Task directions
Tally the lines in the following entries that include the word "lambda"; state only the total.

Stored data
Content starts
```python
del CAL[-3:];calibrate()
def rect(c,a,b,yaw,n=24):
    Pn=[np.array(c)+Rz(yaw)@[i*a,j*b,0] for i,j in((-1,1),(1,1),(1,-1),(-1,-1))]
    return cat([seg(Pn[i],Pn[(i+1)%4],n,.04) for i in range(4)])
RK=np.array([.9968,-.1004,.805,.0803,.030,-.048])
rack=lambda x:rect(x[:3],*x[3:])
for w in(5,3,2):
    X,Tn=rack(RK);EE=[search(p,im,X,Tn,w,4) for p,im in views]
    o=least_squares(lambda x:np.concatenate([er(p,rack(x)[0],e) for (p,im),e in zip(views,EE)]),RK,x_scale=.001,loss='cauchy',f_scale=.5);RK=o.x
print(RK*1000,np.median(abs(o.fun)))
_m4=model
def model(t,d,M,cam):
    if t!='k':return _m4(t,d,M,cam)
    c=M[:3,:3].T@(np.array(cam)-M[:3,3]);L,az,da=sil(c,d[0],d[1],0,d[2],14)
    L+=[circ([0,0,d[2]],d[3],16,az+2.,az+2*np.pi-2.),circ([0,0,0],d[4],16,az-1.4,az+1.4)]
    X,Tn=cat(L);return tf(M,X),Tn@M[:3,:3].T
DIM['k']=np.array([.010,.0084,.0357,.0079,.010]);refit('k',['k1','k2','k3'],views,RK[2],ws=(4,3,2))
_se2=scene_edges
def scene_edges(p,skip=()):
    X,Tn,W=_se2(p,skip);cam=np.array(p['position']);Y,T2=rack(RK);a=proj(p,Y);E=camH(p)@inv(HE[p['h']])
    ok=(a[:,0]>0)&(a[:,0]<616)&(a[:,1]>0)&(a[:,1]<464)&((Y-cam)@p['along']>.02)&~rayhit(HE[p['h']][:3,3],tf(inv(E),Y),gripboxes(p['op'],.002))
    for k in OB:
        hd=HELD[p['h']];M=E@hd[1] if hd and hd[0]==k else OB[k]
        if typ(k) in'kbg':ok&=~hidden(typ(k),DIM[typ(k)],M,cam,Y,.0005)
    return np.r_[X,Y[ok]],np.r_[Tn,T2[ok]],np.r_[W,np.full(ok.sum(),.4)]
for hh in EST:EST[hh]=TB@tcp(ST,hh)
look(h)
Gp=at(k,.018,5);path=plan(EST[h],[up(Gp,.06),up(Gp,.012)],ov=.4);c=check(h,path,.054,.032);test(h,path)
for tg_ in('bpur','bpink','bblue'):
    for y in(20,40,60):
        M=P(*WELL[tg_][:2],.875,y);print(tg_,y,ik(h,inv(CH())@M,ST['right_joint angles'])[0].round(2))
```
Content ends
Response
2